IA & industries créatives : flipper ou se réjouir ? - [Episode 3/4]

La limite juridique avec le cas des médias : un jeu d’amour et de haine emblématique du débat. Entre recours en justice et accords inédits, l’industrie oscille entre protection des droits et course à l’innovation.

Point de vue

IA & industries créatives : flipper ou se réjouir ? - [Episode 3/4]

L’IA et la créativité : un sujet omniprésent, entre conférences, sommets et débats où tout et son contraire s'affrontent. Dans ce brouhaha, je préfère m’appuyer sur la science – psychologie cognitive, neurosciences, sociologie de la technologie – pour dépasser les opinions et revenir aux faits.

Voici l’épisode 3 sur 4, où l’on explore la dimension juridique de la créativité par intelligence artificielle : potentiellement une vraie limite dans le match IA x Humain.

Vous avez manqué les précédents ? Retrouvez l’épisode 1 surles bases scientifiques de la créativité et l’épisode 2 sur l’effet « moyenne » (voir en bas de cet article).

Une autre limite : le sujet juridique ?

On l’a dit, ce qui fait la force des IA, c’est leur capacité à s’entrainer sur un vaste corpus de données, impossible à examiner rapidement et efficacement par un cerveau humain.

L’autre problème (rempart ?) vient justement de ce corpus. De ce qui fait la force même de l’outil IA.

C’est la question de l'appropriation des données culturelles et créatives.

Les chercheurs en droit et en éthique, comme Luciano Floridi (l'un des plus importants théoriciens de la philosophie de l'information et éthique de l'informatique) soulignent les dangers d'une exploitation non éthique des données.

Si l’IA utilise des œuvres culturelles existantes sans compensation ou reconnaissance, cela pourrait mener – selon certains spécialistes - à une forme de colonisation culturelle numérique, où les grandes entreprises technologiques exploitent les connaissances et l’art issus de diverses.

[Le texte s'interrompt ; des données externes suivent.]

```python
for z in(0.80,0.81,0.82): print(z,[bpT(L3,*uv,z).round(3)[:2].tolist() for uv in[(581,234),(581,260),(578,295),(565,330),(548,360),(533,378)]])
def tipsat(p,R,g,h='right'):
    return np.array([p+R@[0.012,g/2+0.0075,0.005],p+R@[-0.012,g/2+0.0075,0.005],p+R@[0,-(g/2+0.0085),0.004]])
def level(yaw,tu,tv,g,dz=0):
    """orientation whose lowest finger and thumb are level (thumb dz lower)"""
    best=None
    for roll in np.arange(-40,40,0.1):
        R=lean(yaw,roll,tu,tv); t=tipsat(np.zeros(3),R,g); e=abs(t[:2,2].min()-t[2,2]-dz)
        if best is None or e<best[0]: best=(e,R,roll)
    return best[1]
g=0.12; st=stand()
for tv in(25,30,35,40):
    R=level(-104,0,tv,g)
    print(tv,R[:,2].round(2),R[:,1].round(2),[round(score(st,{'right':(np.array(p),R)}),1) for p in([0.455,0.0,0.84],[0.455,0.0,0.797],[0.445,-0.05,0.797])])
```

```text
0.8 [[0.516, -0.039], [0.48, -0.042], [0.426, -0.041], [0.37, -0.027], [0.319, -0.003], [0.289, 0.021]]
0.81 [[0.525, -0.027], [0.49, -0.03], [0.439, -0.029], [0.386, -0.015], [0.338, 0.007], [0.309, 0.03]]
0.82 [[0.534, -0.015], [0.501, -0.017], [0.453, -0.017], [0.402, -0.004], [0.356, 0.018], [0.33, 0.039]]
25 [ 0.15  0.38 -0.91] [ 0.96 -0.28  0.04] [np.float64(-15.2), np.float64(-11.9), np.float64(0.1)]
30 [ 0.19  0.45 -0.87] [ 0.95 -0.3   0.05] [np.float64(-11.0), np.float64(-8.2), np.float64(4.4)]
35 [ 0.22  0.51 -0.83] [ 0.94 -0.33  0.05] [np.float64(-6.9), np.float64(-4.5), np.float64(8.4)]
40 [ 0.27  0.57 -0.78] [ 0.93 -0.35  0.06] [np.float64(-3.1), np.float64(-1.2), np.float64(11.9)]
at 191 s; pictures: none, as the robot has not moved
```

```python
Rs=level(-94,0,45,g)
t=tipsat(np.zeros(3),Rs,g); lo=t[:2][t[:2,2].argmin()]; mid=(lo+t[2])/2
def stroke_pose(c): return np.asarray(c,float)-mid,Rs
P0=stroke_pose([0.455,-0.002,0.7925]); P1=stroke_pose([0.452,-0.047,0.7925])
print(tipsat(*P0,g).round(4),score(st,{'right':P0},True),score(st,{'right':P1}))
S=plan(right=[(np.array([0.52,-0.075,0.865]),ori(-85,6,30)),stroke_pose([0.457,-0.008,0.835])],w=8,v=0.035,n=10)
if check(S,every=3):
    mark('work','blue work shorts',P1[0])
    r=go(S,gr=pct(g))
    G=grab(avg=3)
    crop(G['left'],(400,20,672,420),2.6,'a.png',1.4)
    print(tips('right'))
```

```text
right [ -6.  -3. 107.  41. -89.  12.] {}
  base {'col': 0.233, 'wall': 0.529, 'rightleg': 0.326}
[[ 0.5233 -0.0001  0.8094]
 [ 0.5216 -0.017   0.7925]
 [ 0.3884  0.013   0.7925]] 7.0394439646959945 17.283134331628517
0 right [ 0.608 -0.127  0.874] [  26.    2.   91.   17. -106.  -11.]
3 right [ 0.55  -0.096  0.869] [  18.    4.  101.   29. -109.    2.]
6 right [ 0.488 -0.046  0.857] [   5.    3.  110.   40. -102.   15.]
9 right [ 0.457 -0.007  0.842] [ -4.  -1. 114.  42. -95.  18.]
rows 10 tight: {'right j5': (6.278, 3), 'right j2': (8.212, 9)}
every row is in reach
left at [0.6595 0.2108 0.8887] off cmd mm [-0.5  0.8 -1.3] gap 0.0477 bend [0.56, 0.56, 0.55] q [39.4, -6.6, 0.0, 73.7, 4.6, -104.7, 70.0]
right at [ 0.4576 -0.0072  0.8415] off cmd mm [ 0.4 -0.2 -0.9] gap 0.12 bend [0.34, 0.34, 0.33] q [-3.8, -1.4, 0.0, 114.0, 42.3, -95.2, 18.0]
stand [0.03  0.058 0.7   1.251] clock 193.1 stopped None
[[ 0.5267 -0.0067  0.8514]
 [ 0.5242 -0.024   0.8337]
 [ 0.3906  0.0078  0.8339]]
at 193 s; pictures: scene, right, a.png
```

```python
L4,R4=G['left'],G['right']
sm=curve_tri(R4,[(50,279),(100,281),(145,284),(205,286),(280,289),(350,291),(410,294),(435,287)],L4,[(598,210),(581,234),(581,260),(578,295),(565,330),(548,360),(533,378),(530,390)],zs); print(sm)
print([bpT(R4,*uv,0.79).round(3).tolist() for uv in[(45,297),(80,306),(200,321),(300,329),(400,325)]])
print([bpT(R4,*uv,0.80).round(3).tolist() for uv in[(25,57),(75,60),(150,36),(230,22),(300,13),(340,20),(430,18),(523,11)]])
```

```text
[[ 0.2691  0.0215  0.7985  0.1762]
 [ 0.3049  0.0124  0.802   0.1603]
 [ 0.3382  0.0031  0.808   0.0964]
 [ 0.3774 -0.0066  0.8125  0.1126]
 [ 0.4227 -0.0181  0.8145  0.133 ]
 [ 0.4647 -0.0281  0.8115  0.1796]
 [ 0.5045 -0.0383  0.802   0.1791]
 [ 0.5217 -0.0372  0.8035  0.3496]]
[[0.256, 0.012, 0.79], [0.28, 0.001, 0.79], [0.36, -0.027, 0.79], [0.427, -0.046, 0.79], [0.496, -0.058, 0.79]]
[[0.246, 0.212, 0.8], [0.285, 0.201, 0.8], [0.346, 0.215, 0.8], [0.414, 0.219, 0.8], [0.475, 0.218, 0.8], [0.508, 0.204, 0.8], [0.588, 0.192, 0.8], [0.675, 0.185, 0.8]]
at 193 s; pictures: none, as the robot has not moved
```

Une grande partie de ces données provient en effet des créations passées qui sont souvent issues de cultures et de patrimoines collectifs.

De fait, aucun consentement n’a été recueilli jusqu’alors. D’où la montée en puissance des questions sur l'appropriation des données sans compensation. C’est valable dans tous les domaines artistiques : musique, arts visuels, design, littérature, architecture, etc.

Et si je citais dans l'épisode 2 l’exemple du luxe, dans ce cas précis c’est l’industrie des médias qui est en première ligne, industrie pour laquelle je suis intervenu à de multiples reprises en tant que conférencier créativité et conférencier innovation.

Avec dans cette industrie un jeu d’amour et de haine très particulier qui brouille encore un peu plus les pistes.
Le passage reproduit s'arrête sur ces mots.